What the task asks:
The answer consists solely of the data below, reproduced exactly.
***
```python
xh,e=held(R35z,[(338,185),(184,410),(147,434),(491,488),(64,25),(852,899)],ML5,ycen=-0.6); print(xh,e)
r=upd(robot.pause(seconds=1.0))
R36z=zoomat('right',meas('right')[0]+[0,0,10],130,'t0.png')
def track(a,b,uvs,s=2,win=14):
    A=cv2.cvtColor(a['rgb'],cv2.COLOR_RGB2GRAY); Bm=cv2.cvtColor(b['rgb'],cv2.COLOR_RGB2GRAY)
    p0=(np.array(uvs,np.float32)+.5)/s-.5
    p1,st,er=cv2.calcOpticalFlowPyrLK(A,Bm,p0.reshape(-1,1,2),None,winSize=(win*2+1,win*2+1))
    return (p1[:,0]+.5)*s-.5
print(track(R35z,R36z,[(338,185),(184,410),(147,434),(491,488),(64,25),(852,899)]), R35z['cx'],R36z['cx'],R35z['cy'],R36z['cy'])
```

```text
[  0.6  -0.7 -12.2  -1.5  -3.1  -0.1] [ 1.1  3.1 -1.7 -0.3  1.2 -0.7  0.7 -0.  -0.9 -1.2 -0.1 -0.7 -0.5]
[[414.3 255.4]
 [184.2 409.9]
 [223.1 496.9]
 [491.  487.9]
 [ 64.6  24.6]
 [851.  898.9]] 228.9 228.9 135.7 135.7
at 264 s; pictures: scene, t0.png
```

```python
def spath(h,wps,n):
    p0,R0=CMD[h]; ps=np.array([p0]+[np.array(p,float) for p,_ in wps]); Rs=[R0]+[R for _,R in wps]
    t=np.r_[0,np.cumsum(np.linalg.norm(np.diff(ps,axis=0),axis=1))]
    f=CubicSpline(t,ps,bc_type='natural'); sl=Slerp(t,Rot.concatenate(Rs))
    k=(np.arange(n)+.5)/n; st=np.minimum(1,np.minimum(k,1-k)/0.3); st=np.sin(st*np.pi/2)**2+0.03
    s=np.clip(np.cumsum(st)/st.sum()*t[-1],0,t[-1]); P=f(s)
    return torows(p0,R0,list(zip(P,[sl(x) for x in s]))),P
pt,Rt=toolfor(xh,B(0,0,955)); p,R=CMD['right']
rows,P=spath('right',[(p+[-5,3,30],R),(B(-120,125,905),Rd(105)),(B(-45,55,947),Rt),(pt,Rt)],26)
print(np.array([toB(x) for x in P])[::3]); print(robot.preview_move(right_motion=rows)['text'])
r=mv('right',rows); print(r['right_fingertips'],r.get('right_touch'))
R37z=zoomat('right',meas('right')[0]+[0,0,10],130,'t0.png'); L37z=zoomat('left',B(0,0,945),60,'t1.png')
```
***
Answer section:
```python
xh,e=held(R35z,[(338,185),(184,410),(147,434),(491,488),(64,25),(852,899)],ML5,ycen=-0.6); print(xh,e)
r=upd(robot.pause(seconds=1.0))
R36z=zoomat('right',meas('right')[0]+[0,0,10],130,'t0.png')
def track(a,b,uvs,s=2,win=14):
    A=cv2.cvtColor(a['rgb'],cv2.COLOR_RGB2GRAY); Bm=cv2.cvtColor(b['rgb'],cv2.COLOR_RGB2GRAY)
    p0=(np.array(uvs,np.float32)+.5)/s-.5
    p1,st,er=cv2.calcOpticalFlowPyrLK(A,Bm,p0.reshape(-1,1,2),None,winSize=(win*2+1,win*2+1))
    return (p1[:,0]+.5)*s-.5
print(track(R35z,R36z,[(338,185),(184,410),(147,434),(491,488),(64,25),(852,899)]), R35z['cx'],R36z['cx'],R35z['cy'],R36z['cy'])
```

```text
[  0.6  -0.7 -12.2  -1.5  -3.1  -0.1] [ 1.1  3.1 -1.7 -0.3  1.2 -0.7  0.7 -0.  -0.9 -1.2 -0.1 -0.7 -0.5]
[[414.3 255.4]
 [184.2 409.9]
 [223.1 496.9]
 [491.  487.9]
 [ 64.6  24.6]
 [851.  898.9]] 228.9 228.9 135.7 135.7
at 264 s; pictures: scene, t0.png
```

```python
def spath(h,wps,n):
    p0,R0=CMD[h]; ps=np.array([p0]+[np.array(p,float) for p,_ in wps]); Rs=[R0]+[R for _,R in wps]
    t=np.r_[0,np.cumsum(np.linalg.norm(np.diff(ps,axis=0),axis=1))]
    f=CubicSpline(t,ps,bc_type='natural'); sl=Slerp(t,Rot.concatenate(Rs))
    k=(np.arange(n)+.5)/n; st=np.minimum(1,np.minimum(k,1-k)/0.3); st=np.sin(st*np.pi/2)**2+0.03
    s=np.clip(np.cumsum(st)/st.sum()*t[-1],0,t[-1]); P=f(s)
    return torows(p0,R0,list(zip(P,[sl(x) for x in s]))),P
pt,Rt=toolfor(xh,B(0,0,955)); p,R=CMD['right']
rows,P=spath('right',[(p+[-5,3,30],R),(B(-120,125,905),Rd(105)),(B(-45,55,947),Rt),(pt,Rt)],26)
print(np.array([toB(x) for x in P])[::3]); print(robot.preview_move(right_motion=rows)['text'])
r=mv('right',rows); print(r['right_fingertips'],r.get('right_touch'))
R37z=zoomat('right',meas('right')[0]+[0,0,10],130,'t0.png'); L37z=zoomat('left',B(0,0,945),60,'t1.png')
```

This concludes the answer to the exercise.